I’m just happy to be here, hope I can help the ball club…

The Cubs are surprisingly set as far as the 25 man roster goes, but there are job opportunities for a utility player and maybe a bullpen spot or two.  These guys can snag those spots with a good spring…

  1. Hisanori Takahashi, LHP:  The Cubs are looking at Travis Wood as a starter, so that leaves James Russell as the only lefty reliever.  Takahashi had a tough year (5.54 ERA) but showed he can still miss bats (9.3 Ks/9 IP) and still throw enough strikes (2.5 BB/9 IP)
  2. Brent Lillibridge, OF-3B:  After a solid 2011 season, Lillibridge fell off the map last year.  His biggest advantage is that he can play two positions in which the Cub could use a right-handed bat.  His energetic style of play is sure to get attention as well.
  3. Edwin Maysonet: IF:  Maysonet also offers a RH bat who could spell Stewart at 3B but has the  additional advantage of being able to play a respectable SS.  The Cubs current backup SS options are less than ideal.  Luis Valbuena isn’t quite what you want defensively and Darwin Barney is going to be playing 2B on an everyday basis.

Sleeper:  Technically these guys are all sleepers but I like Cory Wade in this spot.  His ERA (6.46) was awful last year, but his xFIP (3.65) was pretty respectable.  We know he’ll throw strikes (1.85 BBs/9 IP) and that alone will get Dale Sveum’s attention.

I’m just going to give it my best shot, and the good lord willing, things will work out….

In all likelihood, these players aren’t going to make the team, but a strong effort this spring could put them on the fast track to the big leagues…
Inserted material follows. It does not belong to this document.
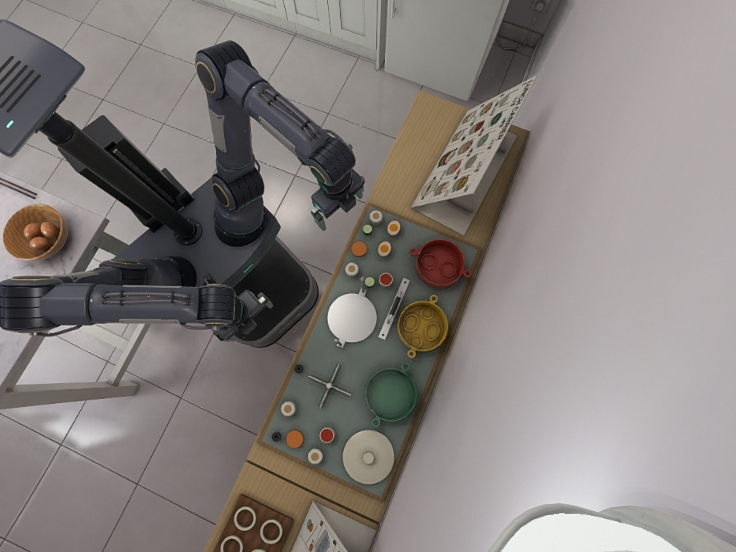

  1. Javier Baez, SS:  Can the latest Cubs phenom turn heads the way Starlin Castro did 3 years ago?  The approach may not be MLB ready but there are few in baseball, even at the MLB level, who have the kind of bat speed that Baez has.  At this stage, it’s likely experienced pitchers will be able to fool him, but if they decide they want to consistently challenge him with power stuff, it’s going to be a different story.  The Cubs have said Baez is only in MLB camp to get experience, but an impressive spring and a big year in the minors will speed up his timetable.
  2. Brett Jackson, CF:  Much has been made of Jackson re-tooling his swing and there is cautious optimism that he can lower his strikeout rate to an acceptable level.  The first big test comes this spring as Jackson unveils his new stroke against live pitching.  Jackson has everything else the Cubs want in a player: defense, speed, power, plate discipline, and strong mental makeup.  The Cubs don’t have a true CF’er at the moment and if Jackson shows he can make more consistent contact, then the job will be his by mid-season.
  3. Junior Lake, SS, 3B, OF:  Lake is about as toolsy as they come, but an unrefined approach threatens to undermine all that physical talent.  He has made some progress with that approach and he continues to produce offensively even as he reaches the upper levels, including an outstanding stint in the winter leagues this past offseason.  Lake has been on Sveum’s radar since last season so a good spring will get him a step closer. The question will be if he’ll hit enough to be a big league regular, but if not he can sill be an asset to the Cubs as a versatile player who can provide speed and a little power vs. RHP off the bench.  His ability to play SS, 3B, and probably all 3 OF spots adds to his value, especially to a team that lacks depth at those positions.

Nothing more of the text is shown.